La vraie valeur de ces modèles économiques ne vient pas de leur technologie mais plutôt de la taille de leur réseau. Si les clones de Facebook promettant un vrai respect de la vie privée ont tous échoué, c’est simplement car un réseau social sans tous vous amis, c’est pas très fun. C’est exactement pareil pour les marketplaces ou les intermédiaires de services entre particuliers.
L’important pour ces startups est d’atteindre la masse critique d’utilisateurs qui leur permettra de faire la différence. C’est très difficile d’y arriver, mais une fois là haut, il leur est facile d’imposer toutes leurs conditions et de dégager des bénéfices massifs (et d’embaucher des salariés-rockstars à des salaires indécents).
Et si on trouvait une alternative ?
Comme expliqué plus haut, NOUS sommes la vraie valeur de ces modèles économiques. Nous sommes le vendeur, l’acheteur, le chauffeur, l’hôte, l’Alpha et l’Omega de ce business.
La plate-forme de mise en relation doit être un outil qui sert au vendeur et au client. Le problème, c’est qu’on avance vers un modèle où le vendeur et le client servent la plate-forme de mise en relation. Est-ce qu’on aurait fait autant de progrès si Tim Bernes-Lee, l’inventeur d’internet, avait verrouillé sa technologie pour les entreprises les plus fortunées au lieu de l’ouvrir au monde ? Pas sûr…
Une alternative possible serait que les plates-formes digitales soient développées par les communautés et pour les communautés dans le but de servir leurs intérêts et non ceux des fonds d’investissement qui ont misé dessus.
Les solutions d’économie collaborative commencent à se développer un peu de partout, comme La Louve qui va ouvrir un supermarché où les clients travaillent dans le magasin pour bénéficier de meilleurs produits à prix réduits, et d’une meilleure transparence.
L’avantage avec le digital, c’est que la collaboration y est beaucoup plus facile qu’ailleurs : la distance n’est pas une barrière, et les nombreuses communautés numériques collaborent déjà sur des milliers de projets et partagent leurs découvertes.
Voyons plus loin qu’Uber
Nous sommes encore à la préhistoire du digital.
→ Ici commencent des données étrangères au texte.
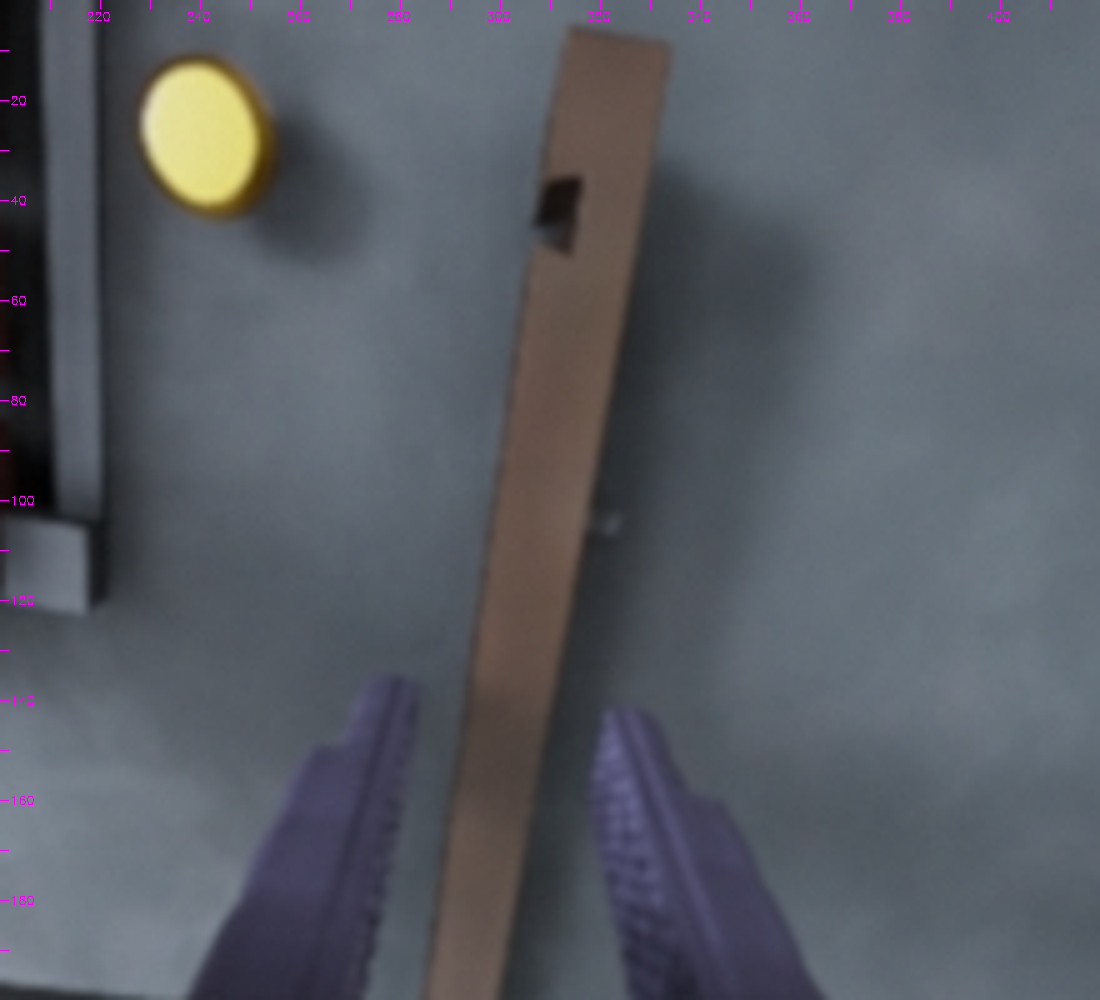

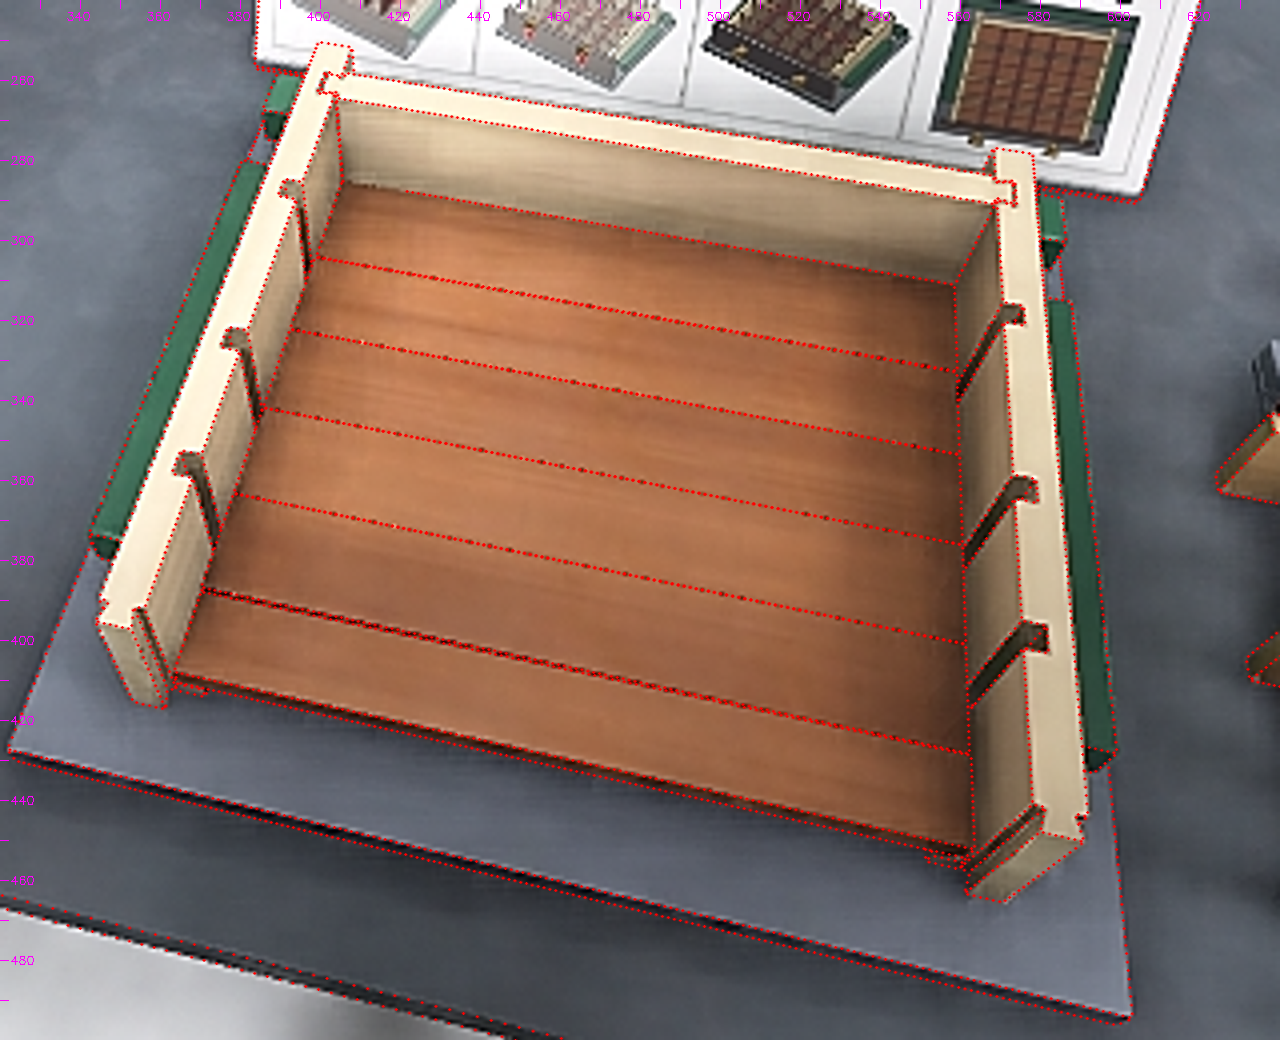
L’Uberisation de l’économie améliore notre qualité de vie et pousse à l’extinction forcée des Dinosaures qui n’ont pas évolué assez rapidement.
La lettre timbrée à été remplacée par l’email et c’est insensé de croire à son retour.
Mais un jour l’extinction des Uber arrivera également. Ce jour arrivera quand les communautés des différents métiers disposeront eux mêmes de technologies suffisantes pour ne pas avoir à se faire utiliser par les Uber.
Et ces technologies c’est à nous les créer ;)
Vous connaissez des initiatives de ce type ? Vous avez une vision différente de ces modèles économiques ? Je serai ravi de lire vos commentaires.